4、ADAS Model & System & Engineering Module: Lead the R & D of perception algorithms in ADAS-SDK.
∗ The goal of my team is to build a bridge between ”model development” and ”system application” to improve the quality of model delivery, and ensure the specification of algorithm research and development.
∗ Responsible for the R & D of each sub-module of perception post-processing, including but not limited to: lane line, driving area, 2-stage / 1-stage / anchor free detection, MOT, monocular ranging algorithm, etc.
∗ Successfully deliver the ADAS project of United Auto mass production. At the same time, more than 5projects are in progress. We support LDW / FCW / PCW / TSR / TLR and other functions. The performance meets the requirements of national standards.

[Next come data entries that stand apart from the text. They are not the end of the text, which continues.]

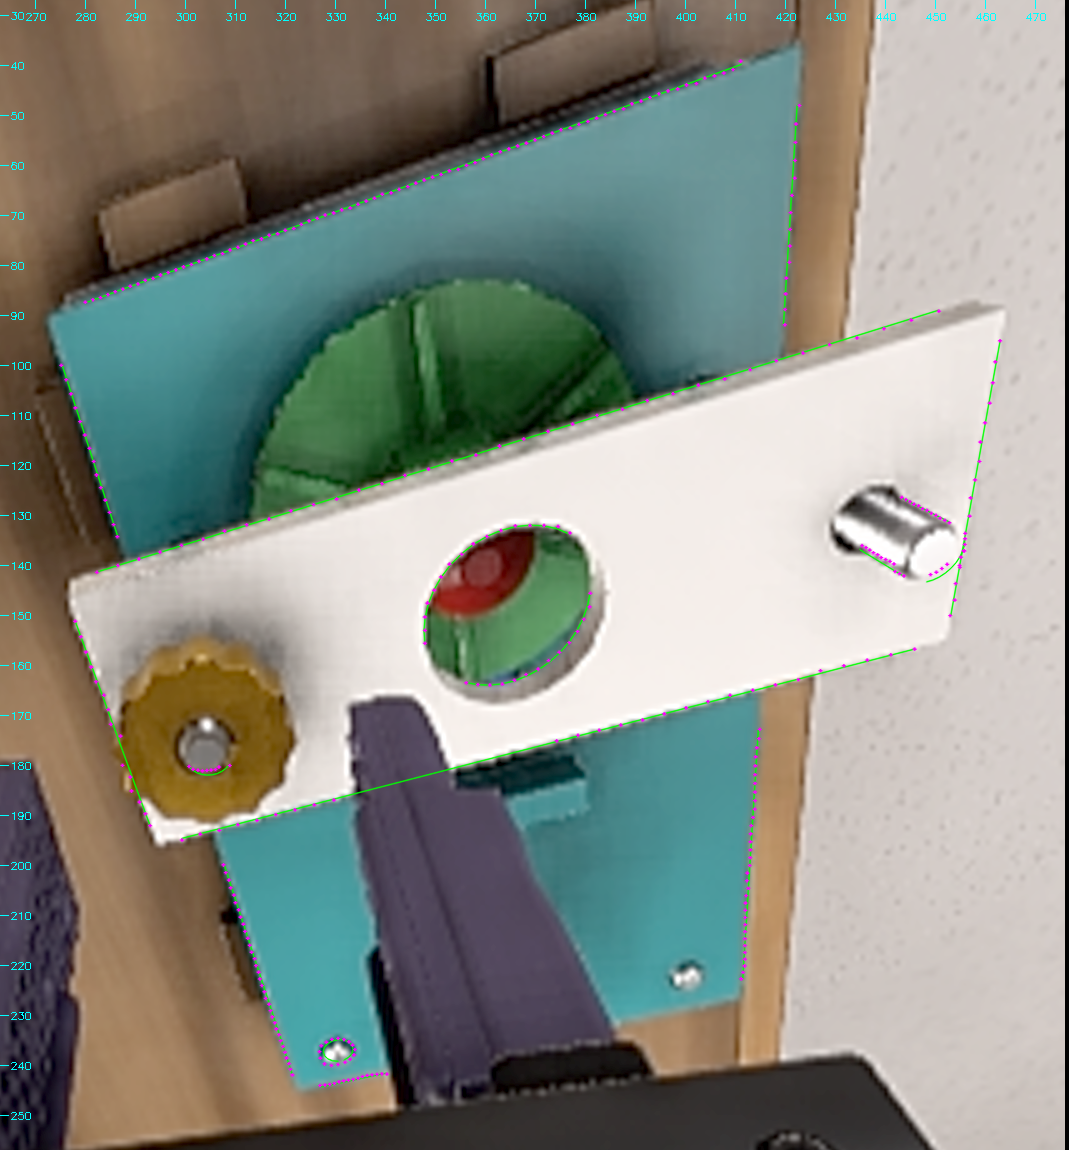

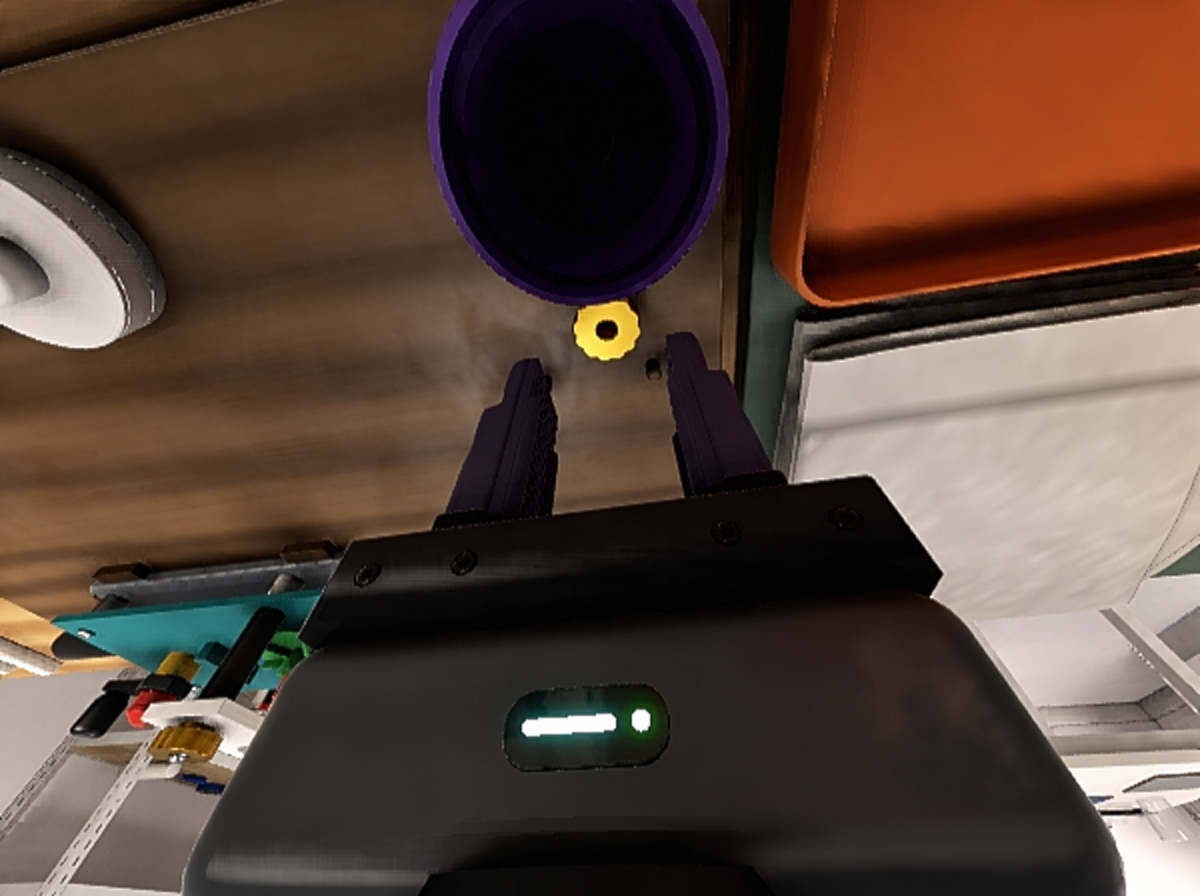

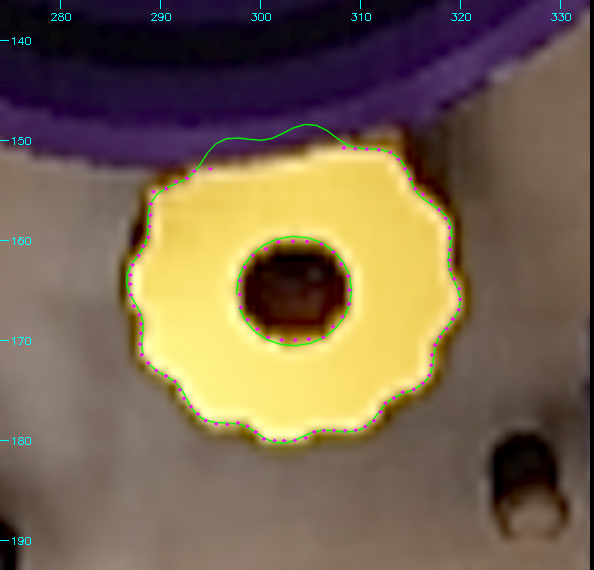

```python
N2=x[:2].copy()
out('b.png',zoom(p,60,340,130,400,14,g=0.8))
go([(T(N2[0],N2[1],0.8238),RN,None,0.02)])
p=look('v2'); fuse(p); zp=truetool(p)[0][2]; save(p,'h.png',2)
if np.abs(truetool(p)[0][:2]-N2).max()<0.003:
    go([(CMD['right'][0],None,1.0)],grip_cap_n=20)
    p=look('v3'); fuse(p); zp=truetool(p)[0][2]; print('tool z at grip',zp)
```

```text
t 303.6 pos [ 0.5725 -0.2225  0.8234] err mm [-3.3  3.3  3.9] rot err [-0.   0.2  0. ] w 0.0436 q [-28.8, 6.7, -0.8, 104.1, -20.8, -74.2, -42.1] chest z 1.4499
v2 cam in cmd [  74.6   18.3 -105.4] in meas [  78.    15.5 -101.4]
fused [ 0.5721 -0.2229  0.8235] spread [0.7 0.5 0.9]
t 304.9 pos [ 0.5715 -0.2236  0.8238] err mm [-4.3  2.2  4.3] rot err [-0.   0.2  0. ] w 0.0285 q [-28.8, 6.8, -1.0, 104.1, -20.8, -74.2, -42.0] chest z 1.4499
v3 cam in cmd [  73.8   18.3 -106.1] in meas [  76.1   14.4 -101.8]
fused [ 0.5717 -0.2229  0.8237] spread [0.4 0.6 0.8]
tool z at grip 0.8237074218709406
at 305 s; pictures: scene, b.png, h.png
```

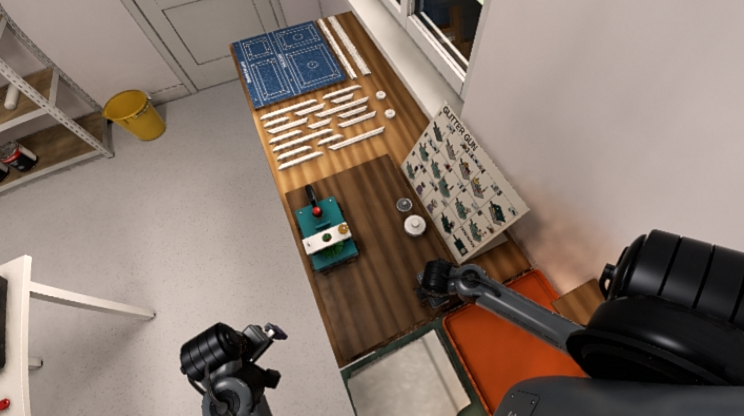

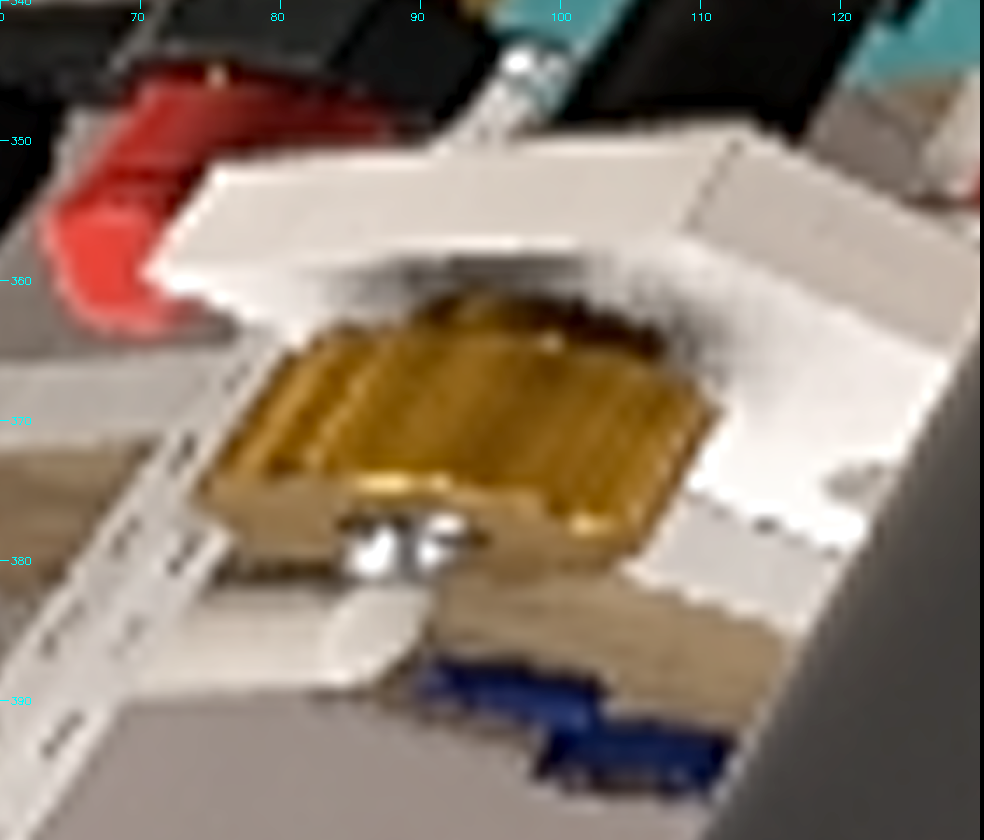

∗ As the core R & D, participate in a number of POC projects (SAIC / Nidec, etc.), in which TensorRT is used to deploy the joint model of semantic segmentation and depth estimation on Xavier, and the segmentation accuracy reaches 0.7 in 100ms.
∗ Rich experience in model compression and optimization covering Ambrella / FPGA / QualCOMM / CUDA.
5、ADAS Small Object Detection + OCR: Lead the R & D of OCR techniques in small object detection.
∗ The object is to detect and recognize the limit-height and limit-weight in traffic signs. The pipeline algorithmof ”one-stage detection + two-stage classification + three-stage text detection and recognition” is proposed. At present, the algorithm can accurately identify the limit-height sign at 50m, and the time consumption is not more than 3ms.
∗ Optimize the MOT algorithm for small object scenarios, and add functions such as category buffer, delay display and missing detection compensations to effectively improve the stability of small object detection.
∗ Implement the whole pipeline in SenseTime ADAS SDK and support all current projects.